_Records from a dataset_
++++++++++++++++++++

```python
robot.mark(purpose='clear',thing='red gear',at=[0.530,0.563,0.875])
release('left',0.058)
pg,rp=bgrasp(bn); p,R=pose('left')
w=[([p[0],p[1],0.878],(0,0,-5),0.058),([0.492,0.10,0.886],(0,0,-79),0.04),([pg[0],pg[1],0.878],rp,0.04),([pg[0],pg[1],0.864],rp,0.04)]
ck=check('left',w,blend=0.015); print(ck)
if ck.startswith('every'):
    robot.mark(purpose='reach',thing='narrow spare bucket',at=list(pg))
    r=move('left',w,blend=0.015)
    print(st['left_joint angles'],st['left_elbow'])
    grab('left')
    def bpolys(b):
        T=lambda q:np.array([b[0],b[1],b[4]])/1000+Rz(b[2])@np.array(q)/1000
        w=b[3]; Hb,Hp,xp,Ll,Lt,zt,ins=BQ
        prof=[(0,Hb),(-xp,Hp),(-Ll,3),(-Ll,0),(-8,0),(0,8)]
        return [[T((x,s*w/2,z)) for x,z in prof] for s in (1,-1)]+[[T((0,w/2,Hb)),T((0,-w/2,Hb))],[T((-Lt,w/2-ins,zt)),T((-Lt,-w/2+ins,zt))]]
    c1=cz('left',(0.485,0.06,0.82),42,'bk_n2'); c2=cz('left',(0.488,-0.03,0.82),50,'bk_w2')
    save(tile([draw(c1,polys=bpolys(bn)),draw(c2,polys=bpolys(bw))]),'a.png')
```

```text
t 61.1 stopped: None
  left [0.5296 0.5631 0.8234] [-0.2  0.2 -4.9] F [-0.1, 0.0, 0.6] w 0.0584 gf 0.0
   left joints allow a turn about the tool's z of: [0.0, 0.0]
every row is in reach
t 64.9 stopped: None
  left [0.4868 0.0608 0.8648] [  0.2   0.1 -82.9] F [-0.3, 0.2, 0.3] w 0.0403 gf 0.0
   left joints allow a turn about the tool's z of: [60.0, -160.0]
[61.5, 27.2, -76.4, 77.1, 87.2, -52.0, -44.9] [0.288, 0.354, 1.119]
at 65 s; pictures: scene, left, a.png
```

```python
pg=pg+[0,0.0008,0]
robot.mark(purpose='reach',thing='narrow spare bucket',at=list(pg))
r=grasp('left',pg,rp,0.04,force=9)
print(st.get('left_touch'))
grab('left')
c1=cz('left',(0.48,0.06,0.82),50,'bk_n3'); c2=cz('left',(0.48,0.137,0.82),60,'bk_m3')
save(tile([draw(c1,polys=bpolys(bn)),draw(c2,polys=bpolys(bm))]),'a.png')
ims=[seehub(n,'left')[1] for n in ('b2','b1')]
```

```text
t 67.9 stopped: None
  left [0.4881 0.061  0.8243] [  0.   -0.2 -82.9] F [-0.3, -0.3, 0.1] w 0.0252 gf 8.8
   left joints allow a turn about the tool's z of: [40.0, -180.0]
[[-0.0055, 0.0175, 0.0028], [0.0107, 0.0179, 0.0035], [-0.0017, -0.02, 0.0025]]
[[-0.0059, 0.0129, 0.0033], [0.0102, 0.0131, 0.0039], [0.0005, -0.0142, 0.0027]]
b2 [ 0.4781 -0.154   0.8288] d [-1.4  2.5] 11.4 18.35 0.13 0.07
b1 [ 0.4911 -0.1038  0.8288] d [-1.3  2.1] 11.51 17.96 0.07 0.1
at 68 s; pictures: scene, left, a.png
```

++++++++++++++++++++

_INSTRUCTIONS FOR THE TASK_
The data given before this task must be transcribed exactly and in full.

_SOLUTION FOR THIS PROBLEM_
```python
robot.mark(purpose='clear',thing='red gear',at=[0.530,0.563,0.875])
release('left',0.058)
pg,rp=bgrasp(bn); p,R=pose('left')
w=[([p[0],p[1],0.878],(0,0,-5),0.058),([0.492,0.10,0.886],(0,0,-79),0.04),([pg[0],pg[1],0.878],rp,0.04),([pg[0],pg[1],0.864],rp,0.04)]
ck=check('left',w,blend=0.015); print(ck)
if ck.startswith('every'):
    robot.mark(purpose='reach',thing='narrow spare bucket',at=list(pg))
    r=move('left',w,blend=0.015)
    print(st['left_joint angles'],st['left_elbow'])
    grab('left')
    def bpolys(b):
        T=lambda q:np.array([b[0],b[1],b[4]])/1000+Rz(b[2])@np.array(q)/1000
        w=b[3]; Hb,Hp,xp,Ll,Lt,zt,ins=BQ
        prof=[(0,Hb),(-xp,Hp),(-Ll,3),(-Ll,0),(-8,0),(0,8)]
        return [[T((x,s*w/2,z)) for x,z in prof] for s in (1,-1)]+[[T((0,w/2,Hb)),T((0,-w/2,Hb))],[T((-Lt,w/2-ins,zt)),T((-Lt,-w/2+ins,zt))]]
    c1=cz('left',(0.485,0.06,0.82),42,'bk_n2'); c2=cz('left',(0.488,-0.03,0.82),50,'bk_w2')
    save(tile([draw(c1,polys=bpolys(bn)),draw(c2,polys=bpolys(bw))]),'a.png')
```

```text
t 61.1 stopped: None
  left [0.5296 0.5631 0.8234] [-0.2  0.2 -4.9] F [-0.1, 0.0, 0.6] w 0.0584 gf 0.0
   left joints allow a turn about the tool's z of: [0.0, 0.0]
every row is in reach
t 64.9 stopped: None
  left [0.4868 0.0608 0.8648] [  0.2   0.1 -82.9] F [-0.3, 0.2, 0.3] w 0.0403 gf 0.0
   left joints allow a turn about the tool's z of: [60.0, -160.0]
[61.5, 27.2, -76.4, 77.1, 87.2, -52.0, -44.9] [0.288, 0.354, 1.119]
at 65 s; pictures: scene, left, a.png
```

```python
pg=pg+[0,0.0008,0]
robot.mark(purpose='reach',thing='narrow spare bucket',at=list(pg))
r=grasp('left',pg,rp,0.04,force=9)
print(st.get('left_touch'))
grab('left')
c1=cz('left',(0.48,0.06,0.82),50,'bk_n3'); c2=cz('left',(0.48,0.137,0.82),60,'bk_m3')
save(tile([draw(c1,polys=bpolys(bn)),draw(c2,polys=bpolys(bm))]),'a.png')
ims=[seehub(n,'left')[1] for n in ('b2','b1')]
```

```text
t 67.9 stopped: None
  left [0.4881 0.061  0.8243] [  0.   -0.2 -82.9] F [-0.3, -0.3, 0.1] w 0.0252 gf 8.8
   left joints allow a turn about the tool's z of: [40.0, -180.0]
[[-0.0055, 0.0175, 0.0028], [0.0107, 0.0179, 0.0035], [-0.0017, -0.02, 0.0025]]
[[-0.0059, 0.0129, 0.0033], [0.0102, 0.0131, 0.0039], [0.0005, -0.0142, 0.0027]]
b2 [ 0.4781 -0.154   0.8288] d [-1.4  2.5] 11.4 18.35 0.13 0.07
b1 [ 0.4911 -0.1038  0.8288] d [-1.3  2.1] 11.51 17.96 0.07 0.1
at 68 s; pictures: scene, left, a.png
```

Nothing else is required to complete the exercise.